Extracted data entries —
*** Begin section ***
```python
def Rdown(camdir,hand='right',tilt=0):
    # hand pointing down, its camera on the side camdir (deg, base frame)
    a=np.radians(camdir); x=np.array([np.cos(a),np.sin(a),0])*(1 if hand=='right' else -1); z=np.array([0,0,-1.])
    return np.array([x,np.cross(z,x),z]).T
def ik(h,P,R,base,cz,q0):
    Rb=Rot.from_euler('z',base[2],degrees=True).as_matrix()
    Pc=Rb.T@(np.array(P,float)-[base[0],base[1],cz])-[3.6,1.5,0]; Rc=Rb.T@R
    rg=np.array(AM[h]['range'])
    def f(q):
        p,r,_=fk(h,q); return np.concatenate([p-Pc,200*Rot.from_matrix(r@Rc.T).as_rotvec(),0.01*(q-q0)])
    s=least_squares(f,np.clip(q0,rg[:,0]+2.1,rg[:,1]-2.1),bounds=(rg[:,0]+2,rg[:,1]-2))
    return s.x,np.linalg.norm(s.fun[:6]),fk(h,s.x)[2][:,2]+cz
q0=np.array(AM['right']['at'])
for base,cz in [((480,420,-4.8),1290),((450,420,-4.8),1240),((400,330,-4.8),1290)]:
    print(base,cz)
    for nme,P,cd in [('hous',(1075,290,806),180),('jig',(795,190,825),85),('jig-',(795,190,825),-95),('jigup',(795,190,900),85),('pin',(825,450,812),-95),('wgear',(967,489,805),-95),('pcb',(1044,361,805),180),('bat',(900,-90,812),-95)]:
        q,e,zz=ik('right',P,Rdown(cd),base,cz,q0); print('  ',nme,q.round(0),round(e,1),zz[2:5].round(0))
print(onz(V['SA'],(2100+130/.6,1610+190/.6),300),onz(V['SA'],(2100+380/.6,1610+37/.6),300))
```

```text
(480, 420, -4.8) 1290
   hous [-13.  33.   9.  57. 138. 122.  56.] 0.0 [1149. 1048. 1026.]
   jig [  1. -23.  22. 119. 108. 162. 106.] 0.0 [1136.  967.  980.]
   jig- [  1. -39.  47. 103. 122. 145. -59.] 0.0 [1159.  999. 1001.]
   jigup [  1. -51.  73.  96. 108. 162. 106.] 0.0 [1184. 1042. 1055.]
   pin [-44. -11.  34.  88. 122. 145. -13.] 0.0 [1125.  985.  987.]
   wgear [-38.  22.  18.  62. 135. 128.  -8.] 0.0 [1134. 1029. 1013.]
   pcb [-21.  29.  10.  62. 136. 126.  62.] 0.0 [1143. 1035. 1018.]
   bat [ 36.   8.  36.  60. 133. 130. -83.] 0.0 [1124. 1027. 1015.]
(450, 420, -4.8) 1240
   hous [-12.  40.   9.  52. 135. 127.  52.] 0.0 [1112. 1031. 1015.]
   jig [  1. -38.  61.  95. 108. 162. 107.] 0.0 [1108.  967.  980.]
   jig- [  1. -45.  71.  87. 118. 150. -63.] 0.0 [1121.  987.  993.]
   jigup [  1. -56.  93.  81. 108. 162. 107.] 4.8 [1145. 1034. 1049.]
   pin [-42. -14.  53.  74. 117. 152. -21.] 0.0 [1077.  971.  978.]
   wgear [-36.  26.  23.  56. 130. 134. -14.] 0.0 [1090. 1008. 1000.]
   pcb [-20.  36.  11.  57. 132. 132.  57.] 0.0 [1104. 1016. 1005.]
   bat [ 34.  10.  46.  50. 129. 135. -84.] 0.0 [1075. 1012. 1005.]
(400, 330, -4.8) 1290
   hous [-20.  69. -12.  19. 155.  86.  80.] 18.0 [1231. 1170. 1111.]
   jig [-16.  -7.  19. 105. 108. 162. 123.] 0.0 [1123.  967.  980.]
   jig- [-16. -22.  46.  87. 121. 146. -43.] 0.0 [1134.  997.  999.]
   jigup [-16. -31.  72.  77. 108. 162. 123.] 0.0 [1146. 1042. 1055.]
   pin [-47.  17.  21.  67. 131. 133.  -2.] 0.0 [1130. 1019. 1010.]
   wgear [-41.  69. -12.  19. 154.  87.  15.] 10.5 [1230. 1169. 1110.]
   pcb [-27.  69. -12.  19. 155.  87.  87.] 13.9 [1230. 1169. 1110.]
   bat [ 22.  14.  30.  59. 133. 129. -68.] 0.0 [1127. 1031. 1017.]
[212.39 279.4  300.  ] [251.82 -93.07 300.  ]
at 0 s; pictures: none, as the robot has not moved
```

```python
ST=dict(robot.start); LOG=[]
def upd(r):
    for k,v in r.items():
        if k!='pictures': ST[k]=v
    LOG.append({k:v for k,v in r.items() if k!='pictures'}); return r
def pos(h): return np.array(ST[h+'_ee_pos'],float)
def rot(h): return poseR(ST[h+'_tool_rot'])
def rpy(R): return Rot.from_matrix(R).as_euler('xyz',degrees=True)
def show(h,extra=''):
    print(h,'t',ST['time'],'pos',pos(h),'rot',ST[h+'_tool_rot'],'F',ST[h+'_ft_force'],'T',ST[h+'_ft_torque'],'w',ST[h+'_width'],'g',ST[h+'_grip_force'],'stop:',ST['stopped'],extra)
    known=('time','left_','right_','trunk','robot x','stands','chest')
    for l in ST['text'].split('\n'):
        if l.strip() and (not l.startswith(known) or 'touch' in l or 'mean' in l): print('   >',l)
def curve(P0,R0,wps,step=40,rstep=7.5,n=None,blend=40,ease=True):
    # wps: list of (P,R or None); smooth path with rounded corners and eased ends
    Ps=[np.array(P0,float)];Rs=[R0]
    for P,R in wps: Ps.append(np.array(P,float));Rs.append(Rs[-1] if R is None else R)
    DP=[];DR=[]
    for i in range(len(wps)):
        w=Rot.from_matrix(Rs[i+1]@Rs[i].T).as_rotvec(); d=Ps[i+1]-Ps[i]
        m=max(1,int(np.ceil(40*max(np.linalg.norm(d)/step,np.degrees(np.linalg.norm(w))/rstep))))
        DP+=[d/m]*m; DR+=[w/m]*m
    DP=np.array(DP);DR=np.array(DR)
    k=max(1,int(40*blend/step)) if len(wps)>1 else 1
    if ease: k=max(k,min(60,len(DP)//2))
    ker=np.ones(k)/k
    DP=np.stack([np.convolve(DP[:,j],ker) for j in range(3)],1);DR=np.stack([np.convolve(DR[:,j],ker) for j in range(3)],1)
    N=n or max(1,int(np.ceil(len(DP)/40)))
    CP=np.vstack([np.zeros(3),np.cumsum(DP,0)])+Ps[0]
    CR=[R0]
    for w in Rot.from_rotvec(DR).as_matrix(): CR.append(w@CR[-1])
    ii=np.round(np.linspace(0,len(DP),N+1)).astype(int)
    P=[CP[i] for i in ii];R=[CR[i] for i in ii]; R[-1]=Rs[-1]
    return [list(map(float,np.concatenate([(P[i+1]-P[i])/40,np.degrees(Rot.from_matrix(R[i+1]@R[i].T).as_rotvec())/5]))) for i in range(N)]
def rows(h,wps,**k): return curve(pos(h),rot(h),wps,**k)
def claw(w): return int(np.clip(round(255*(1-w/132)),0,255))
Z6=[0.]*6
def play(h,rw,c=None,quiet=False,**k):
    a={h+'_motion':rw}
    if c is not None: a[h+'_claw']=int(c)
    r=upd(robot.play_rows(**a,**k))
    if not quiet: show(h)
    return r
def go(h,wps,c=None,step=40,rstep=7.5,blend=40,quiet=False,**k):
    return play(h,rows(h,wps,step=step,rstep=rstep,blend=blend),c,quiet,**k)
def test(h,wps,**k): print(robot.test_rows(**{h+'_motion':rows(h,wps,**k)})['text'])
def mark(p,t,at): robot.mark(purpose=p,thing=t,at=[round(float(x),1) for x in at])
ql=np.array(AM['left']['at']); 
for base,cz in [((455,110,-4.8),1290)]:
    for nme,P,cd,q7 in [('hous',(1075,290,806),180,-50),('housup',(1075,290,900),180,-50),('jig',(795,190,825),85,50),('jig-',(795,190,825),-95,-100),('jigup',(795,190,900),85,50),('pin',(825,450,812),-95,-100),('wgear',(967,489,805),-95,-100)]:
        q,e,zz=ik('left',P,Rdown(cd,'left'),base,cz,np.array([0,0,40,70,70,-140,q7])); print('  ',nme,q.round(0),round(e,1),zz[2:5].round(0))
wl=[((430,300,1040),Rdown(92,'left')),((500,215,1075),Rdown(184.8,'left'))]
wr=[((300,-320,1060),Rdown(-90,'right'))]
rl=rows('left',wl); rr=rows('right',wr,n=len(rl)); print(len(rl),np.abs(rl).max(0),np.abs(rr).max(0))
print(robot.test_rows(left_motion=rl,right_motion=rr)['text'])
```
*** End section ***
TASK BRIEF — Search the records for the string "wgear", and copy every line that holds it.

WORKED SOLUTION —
    for nme,P,cd in [('hous',(1075,290,806),180),('jig',(795,190,825),85),('jig-',(795,190,825),-95),('jigup',(795,190,900),85),('pin',(825,450,812),-95),('wgear',(967,489,805),-95),('pcb',(1044,361,805),180),('bat',(900,-90,812),-95)]:
   wgear [-38.  22.  18.  62. 135. 128.  -8.] 0.0 [1134. 1029. 1013.]
   wgear [-36.  26.  23.  56. 130. 134. -14.] 0.0 [1090. 1008. 1000.]
   wgear [-41.  69. -12.  19. 154.  87.  15.] 10.5 [1230. 1169. 1110.]
    for nme,P,cd,q7 in [('hous',(1075,290,806),180,-50),('housup',(1075,290,900),180,-50),('jig',(795,190,825),85,50),('jig-',(795,190,825),-95,-100),('jigup',(795,190,900),85,50),('pin',(825,450,812),-95,-100),('wgear',(967,489,805),-95,-100)]:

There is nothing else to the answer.